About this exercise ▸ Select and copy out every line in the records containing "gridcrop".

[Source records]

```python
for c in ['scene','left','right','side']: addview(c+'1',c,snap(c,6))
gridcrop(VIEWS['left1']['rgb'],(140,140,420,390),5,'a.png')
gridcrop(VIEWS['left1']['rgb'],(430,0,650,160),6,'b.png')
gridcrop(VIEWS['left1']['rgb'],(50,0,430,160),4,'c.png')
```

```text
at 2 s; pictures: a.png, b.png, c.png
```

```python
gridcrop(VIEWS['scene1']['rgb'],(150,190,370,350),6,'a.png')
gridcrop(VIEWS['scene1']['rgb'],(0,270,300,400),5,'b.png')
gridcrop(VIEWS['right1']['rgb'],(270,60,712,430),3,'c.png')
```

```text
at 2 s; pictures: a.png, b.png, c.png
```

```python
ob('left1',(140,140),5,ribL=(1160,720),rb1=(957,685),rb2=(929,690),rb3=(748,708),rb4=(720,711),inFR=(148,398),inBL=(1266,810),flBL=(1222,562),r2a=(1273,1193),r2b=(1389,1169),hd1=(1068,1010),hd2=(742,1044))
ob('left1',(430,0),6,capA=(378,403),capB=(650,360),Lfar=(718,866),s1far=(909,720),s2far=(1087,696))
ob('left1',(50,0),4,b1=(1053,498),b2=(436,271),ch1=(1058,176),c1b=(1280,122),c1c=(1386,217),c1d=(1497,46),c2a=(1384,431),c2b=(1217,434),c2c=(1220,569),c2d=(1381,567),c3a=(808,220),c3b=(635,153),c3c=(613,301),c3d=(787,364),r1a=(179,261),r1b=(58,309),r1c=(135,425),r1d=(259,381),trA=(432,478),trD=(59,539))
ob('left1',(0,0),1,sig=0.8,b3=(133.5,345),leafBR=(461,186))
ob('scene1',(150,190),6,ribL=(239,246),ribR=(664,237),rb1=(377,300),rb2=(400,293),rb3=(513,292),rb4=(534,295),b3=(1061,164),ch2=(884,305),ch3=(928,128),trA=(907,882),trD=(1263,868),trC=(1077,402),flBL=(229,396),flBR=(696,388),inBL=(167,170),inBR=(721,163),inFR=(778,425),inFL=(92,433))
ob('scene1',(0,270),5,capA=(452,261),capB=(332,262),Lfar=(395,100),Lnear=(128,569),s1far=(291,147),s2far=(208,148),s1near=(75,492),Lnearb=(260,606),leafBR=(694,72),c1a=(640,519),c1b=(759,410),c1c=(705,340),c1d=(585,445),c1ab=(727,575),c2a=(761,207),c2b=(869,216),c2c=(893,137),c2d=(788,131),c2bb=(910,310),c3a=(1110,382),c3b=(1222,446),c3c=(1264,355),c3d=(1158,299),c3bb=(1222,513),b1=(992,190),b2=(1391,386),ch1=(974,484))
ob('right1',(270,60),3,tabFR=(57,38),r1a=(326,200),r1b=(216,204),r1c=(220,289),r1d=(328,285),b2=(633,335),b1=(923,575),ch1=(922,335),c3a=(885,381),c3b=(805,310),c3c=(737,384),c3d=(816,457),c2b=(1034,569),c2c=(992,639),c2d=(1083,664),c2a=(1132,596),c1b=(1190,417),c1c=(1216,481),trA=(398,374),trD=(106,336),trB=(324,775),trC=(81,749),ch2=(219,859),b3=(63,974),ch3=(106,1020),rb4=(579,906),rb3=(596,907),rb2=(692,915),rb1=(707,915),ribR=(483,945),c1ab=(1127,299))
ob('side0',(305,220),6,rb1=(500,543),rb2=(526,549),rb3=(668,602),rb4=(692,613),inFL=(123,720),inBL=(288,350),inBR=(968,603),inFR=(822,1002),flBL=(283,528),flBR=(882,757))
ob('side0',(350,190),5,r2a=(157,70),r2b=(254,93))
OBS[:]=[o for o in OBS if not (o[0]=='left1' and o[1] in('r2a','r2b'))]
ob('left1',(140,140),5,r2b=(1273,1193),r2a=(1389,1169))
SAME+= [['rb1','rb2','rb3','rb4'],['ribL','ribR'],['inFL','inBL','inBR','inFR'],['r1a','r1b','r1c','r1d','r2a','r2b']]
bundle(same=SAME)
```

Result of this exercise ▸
gridcrop(VIEWS['left1']['rgb'],(140,140,420,390),5,'a.png')
gridcrop(VIEWS['left1']['rgb'],(430,0,650,160),6,'b.png')
gridcrop(VIEWS['left1']['rgb'],(50,0,430,160),4,'c.png')
gridcrop(VIEWS['scene1']['rgb'],(150,190,370,350),6,'a.png')
gridcrop(VIEWS['scene1']['rgb'],(0,270,300,400),5,'b.png')
gridcrop(VIEWS['right1']['rgb'],(270,60,712,430),3,'c.png')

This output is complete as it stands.